Director Compensation Mix and Trends
- Mix: Cash retainers (board/chair/committee) plus annual stock options; no meeting fees reported .
- FY2024 shift in grant size: Annual director options at 38,000 vs. 25,000 in 2023, increasing equity component; Jensen’s appointment grant (57,000 options) had 3‑year ratable vesting versus 1‑year vesting for annual director grants .
- Vesting risk profile: Options vesting after one year align director upside with shareholder returns; no performance‑conditioned equity disclosed for directors .
Governance Assessment
- Strengths: Independent Chair; Brown is designated audit financial expert; broad committee participation (including Science & Technology) enhances oversight; hedging/pledging prohibitions strengthen alignment; consistent shareholder support for governance items (say‑on‑pay, auditor) .
- Watch‑items/RED FLAGS: Classified board may reduce annual accountability; concentration of committee membership (Brown serves on all major committees) can centralize influence—ensure robust lead/chair dynamics and independent processes; director registration rights present potential optics issues if exercised during sensitive periods .
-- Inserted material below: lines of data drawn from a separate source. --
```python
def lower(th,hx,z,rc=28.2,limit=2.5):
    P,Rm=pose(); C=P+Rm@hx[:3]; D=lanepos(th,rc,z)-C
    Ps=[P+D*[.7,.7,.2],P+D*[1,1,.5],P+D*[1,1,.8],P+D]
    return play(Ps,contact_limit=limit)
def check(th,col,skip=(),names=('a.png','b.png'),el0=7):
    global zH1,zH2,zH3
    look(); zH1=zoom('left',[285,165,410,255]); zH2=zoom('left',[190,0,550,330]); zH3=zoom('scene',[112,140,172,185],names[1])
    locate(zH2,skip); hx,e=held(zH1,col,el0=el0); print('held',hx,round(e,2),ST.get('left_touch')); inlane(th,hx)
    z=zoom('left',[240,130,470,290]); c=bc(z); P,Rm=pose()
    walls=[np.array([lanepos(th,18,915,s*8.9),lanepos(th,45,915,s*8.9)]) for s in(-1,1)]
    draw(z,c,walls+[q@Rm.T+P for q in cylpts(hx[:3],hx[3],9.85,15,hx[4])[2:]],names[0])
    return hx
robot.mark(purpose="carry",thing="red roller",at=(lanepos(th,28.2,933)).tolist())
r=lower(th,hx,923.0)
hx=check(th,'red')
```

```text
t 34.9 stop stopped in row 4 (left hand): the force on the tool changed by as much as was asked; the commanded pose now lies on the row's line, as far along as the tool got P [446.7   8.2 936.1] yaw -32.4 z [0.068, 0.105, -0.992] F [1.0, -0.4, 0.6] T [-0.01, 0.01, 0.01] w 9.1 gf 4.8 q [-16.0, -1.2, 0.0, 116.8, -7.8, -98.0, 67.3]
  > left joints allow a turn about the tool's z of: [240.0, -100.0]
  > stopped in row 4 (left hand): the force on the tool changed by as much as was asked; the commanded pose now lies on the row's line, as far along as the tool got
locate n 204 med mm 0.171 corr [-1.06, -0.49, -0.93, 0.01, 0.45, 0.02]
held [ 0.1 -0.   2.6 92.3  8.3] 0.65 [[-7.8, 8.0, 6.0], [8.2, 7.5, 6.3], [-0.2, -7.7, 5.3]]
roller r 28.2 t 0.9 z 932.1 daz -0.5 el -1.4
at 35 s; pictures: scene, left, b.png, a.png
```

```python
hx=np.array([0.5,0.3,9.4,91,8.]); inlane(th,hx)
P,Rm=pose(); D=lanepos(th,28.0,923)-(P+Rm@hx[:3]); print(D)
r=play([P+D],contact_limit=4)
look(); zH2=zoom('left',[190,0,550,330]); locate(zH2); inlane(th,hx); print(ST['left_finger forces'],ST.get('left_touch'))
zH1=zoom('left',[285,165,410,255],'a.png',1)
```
- Attendance/engagement: Directors met attendance thresholds; independent executive sessions held; continue monitoring for 100% attendance to signal full engagement .
Overall, Brown’s combination of scientific, financial, and capital markets expertise, independence status, and audit financial expert designation supports board effectiveness; the company’s policy environment (hedging/pledging bans; related‑party review) mitigates conflict risk, while the classified board and registration rights warrant continued monitoring for investor alignment .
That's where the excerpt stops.